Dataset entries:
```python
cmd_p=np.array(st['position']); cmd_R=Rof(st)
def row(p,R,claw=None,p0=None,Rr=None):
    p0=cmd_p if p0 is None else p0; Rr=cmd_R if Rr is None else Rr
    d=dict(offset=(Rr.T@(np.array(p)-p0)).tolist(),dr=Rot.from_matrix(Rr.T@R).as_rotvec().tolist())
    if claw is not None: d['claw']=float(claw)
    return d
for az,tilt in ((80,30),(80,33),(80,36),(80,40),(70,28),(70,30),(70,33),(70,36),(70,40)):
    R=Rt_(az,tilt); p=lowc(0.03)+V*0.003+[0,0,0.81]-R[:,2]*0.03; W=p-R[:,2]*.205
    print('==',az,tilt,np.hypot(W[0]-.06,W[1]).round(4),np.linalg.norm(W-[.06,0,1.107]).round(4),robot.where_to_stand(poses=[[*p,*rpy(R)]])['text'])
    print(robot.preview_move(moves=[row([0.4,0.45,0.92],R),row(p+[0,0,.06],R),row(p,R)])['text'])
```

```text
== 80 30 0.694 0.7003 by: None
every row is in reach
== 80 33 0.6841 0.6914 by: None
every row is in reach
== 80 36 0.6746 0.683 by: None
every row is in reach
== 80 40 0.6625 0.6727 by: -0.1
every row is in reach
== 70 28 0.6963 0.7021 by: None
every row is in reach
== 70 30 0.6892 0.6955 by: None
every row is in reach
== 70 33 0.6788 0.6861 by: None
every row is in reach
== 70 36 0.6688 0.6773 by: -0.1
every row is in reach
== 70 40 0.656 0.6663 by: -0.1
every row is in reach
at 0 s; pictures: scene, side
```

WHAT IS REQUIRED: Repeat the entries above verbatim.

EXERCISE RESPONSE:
```python
cmd_p=np.array(st['position']); cmd_R=Rof(st)
def row(p,R,claw=None,p0=None,Rr=None):
    p0=cmd_p if p0 is None else p0; Rr=cmd_R if Rr is None else Rr
    d=dict(offset=(Rr.T@(np.array(p)-p0)).tolist(),dr=Rot.from_matrix(Rr.T@R).as_rotvec().tolist())
    if claw is not None: d['claw']=float(claw)
    return d
for az,tilt in ((80,30),(80,33),(80,36),(80,40),(70,28),(70,30),(70,33),(70,36),(70,40)):
    R=Rt_(az,tilt); p=lowc(0.03)+V*0.003+[0,0,0.81]-R[:,2]*0.03; W=p-R[:,2]*.205
    print('==',az,tilt,np.hypot(W[0]-.06,W[1]).round(4),np.linalg.norm(W-[.06,0,1.107]).round(4),robot.where_to_stand(poses=[[*p,*rpy(R)]])['text'])
    print(robot.preview_move(moves=[row([0.4,0.45,0.92],R),row(p+[0,0,.06],R),row(p,R)])['text'])
```

```text
== 80 30 0.694 0.7003 by: None
every row is in reach
== 80 33 0.6841 0.6914 by: None
every row is in reach
== 80 36 0.6746 0.683 by: None
every row is in reach
== 80 40 0.6625 0.6727 by: -0.1
every row is in reach
== 70 28 0.6963 0.7021 by: None
every row is in reach
== 70 30 0.6892 0.6955 by: None
every row is in reach
== 70 33 0.6788 0.6861 by: None
every row is in reach
== 70 36 0.6688 0.6773 by: -0.1
every row is in reach
== 70 40 0.656 0.6663 by: -0.1
every row is in reach
at 0 s; pictures: scene, side
```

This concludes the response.